MLBatch handles the queuing and dispatching of batch workloads on OpenShift and Kubernetes clusters. It enforces team quotas at the namespace level. It automates the borrowing and reclamation of unused quotas across teams. Teams can use priorities within their namespaces without impact on other teams. Using AppWrappers to submit workloads activates a number of fault detection and recovery capabilities, including automatically detecting failed pods and automatically retrying failed workloads. Coscheduler supports gang scheduling and minimizes fragmentation by preferentially packing jobs requiring less than a full node's worth of GPUs together.

Cluster Setup

To learn how to setup MLBatch on a cluster and onboard teams see SETUP.md.

Quota maintenance is a key aspect of smoothly administering an MLBatch cluster. Cluster admins should carefully read QUOTA_MAINTENANCE.md.

Running Workloads

To learn how to run workloads on an MLBatch cluster see USAGE.md or CODEFLARE.md if you are already familiar with the CodeFlare stack for managing AI/ML workloads on Kubernetes.

PyTorchJobs via the MLBatch Helm Chart

Properly configuring a distributed PyTorchJob to make effective use of the MLBatch system and hardware accelerators (GPUs, RoCE GDR) can be tedious.

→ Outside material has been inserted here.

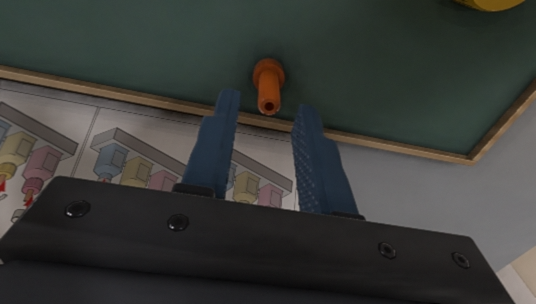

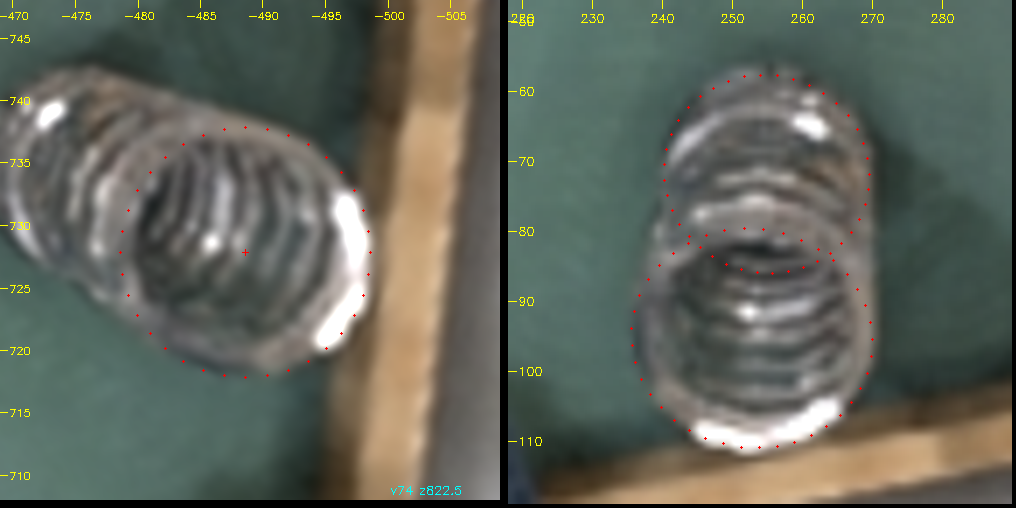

To automate this process, we provide a Helm chart that captures best practices and common configuration options. Using this Helm chart helps eliminate common mistakes. Please see pytorchjob-generator for detailed usage instructions.

Development Setup

If you will be contributing to the development of the MLBatch project, you must setup precommit hooks for your local clone of the repository. Do the following once, immediately after cloning this repo:

helm plugin install https://github.com/helm-unittest/helm-unittest.git
pre-commit install

License

Copyright 2024 IBM Corporation.

Licensed under the Apache License, Version 2.0 (the "License"); you may not use this file except in compliance with the License. You may obtain a copy of the License at

http://www.apache.org/licenses/LICENSE-2.0

Unless required by applicable law or agreed to in writing, software distributed under the License is distributed on an "AS IS" BASIS, WITHOUT WARRANTIES OR CONDITIONS OF ANY KIND, either express or implied. See the License for the specific language governing permissions and limitations under the License.